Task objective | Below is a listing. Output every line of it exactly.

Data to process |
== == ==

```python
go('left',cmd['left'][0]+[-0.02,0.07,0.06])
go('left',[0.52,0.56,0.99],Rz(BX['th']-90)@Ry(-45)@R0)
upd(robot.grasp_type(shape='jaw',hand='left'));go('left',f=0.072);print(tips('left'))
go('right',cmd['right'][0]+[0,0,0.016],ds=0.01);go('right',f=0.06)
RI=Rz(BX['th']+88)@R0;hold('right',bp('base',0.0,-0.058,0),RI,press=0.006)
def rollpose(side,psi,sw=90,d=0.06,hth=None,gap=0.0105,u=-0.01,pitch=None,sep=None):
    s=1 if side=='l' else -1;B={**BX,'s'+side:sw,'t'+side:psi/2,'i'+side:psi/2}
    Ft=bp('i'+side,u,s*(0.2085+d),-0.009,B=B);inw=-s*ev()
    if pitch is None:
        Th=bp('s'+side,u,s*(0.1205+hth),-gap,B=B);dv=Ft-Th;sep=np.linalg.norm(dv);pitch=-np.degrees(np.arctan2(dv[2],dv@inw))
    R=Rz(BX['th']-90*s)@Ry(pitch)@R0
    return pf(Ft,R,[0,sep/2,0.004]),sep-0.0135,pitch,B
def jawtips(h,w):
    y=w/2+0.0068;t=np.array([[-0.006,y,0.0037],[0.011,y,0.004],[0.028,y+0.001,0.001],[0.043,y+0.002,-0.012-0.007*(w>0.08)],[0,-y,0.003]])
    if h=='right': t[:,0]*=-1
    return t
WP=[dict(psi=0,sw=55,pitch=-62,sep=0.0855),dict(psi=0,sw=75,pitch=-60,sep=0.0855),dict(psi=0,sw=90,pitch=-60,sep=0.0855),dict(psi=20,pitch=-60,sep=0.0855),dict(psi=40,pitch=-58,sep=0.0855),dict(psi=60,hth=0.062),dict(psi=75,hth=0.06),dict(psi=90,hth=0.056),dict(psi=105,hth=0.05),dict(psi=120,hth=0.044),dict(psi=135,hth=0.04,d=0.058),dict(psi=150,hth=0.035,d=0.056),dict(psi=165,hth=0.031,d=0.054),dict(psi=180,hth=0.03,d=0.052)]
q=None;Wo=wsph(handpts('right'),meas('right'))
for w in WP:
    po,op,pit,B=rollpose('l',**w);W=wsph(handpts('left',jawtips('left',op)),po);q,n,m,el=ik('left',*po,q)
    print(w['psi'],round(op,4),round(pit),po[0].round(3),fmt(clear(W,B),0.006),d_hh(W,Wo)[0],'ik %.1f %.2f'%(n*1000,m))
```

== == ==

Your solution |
```python
go('left',cmd['left'][0]+[-0.02,0.07,0.06])
go('left',[0.52,0.56,0.99],Rz(BX['th']-90)@Ry(-45)@R0)
upd(robot.grasp_type(shape='jaw',hand='left'));go('left',f=0.072);print(tips('left'))
go('right',cmd['right'][0]+[0,0,0.016],ds=0.01);go('right',f=0.06)
RI=Rz(BX['th']+88)@R0;hold('right',bp('base',0.0,-0.058,0),RI,press=0.006)
def rollpose(side,psi,sw=90,d=0.06,hth=None,gap=0.0105,u=-0.01,pitch=None,sep=None):
    s=1 if side=='l' else -1;B={**BX,'s'+side:sw,'t'+side:psi/2,'i'+side:psi/2}
    Ft=bp('i'+side,u,s*(0.2085+d),-0.009,B=B);inw=-s*ev()
    if pitch is None:
        Th=bp('s'+side,u,s*(0.1205+hth),-gap,B=B);dv=Ft-Th;sep=np.linalg.norm(dv);pitch=-np.degrees(np.arctan2(dv[2],dv@inw))
    R=Rz(BX['th']-90*s)@Ry(pitch)@R0
    return pf(Ft,R,[0,sep/2,0.004]),sep-0.0135,pitch,B
def jawtips(h,w):
    y=w/2+0.0068;t=np.array([[-0.006,y,0.0037],[0.011,y,0.004],[0.028,y+0.001,0.001],[0.043,y+0.002,-0.012-0.007*(w>0.08)],[0,-y,0.003]])
    if h=='right': t[:,0]*=-1
    return t
WP=[dict(psi=0,sw=55,pitch=-62,sep=0.0855),dict(psi=0,sw=75,pitch=-60,sep=0.0855),dict(psi=0,sw=90,pitch=-60,sep=0.0855),dict(psi=20,pitch=-60,sep=0.0855),dict(psi=40,pitch=-58,sep=0.0855),dict(psi=60,hth=0.062),dict(psi=75,hth=0.06),dict(psi=90,hth=0.056),dict(psi=105,hth=0.05),dict(psi=120,hth=0.044),dict(psi=135,hth=0.04,d=0.058),dict(psi=150,hth=0.035,d=0.056),dict(psi=165,hth=0.031,d=0.054),dict(psi=180,hth=0.03,d=0.052)]
q=None;Wo=wsph(handpts('right'),meas('right'))
for w in WP:
    po,op,pit,B=rollpose('l',**w);W=wsph(handpts('left',jawtips('left',op)),po);q,n,m,el=ik('left',*po,q)
    print(w['psi'],round(op,4),round(pit),po[0].round(3),fmt(clear(W,B),0.006),d_hh(W,Wo)[0],'ik %.1f %.2f'%(n*1000,m))
```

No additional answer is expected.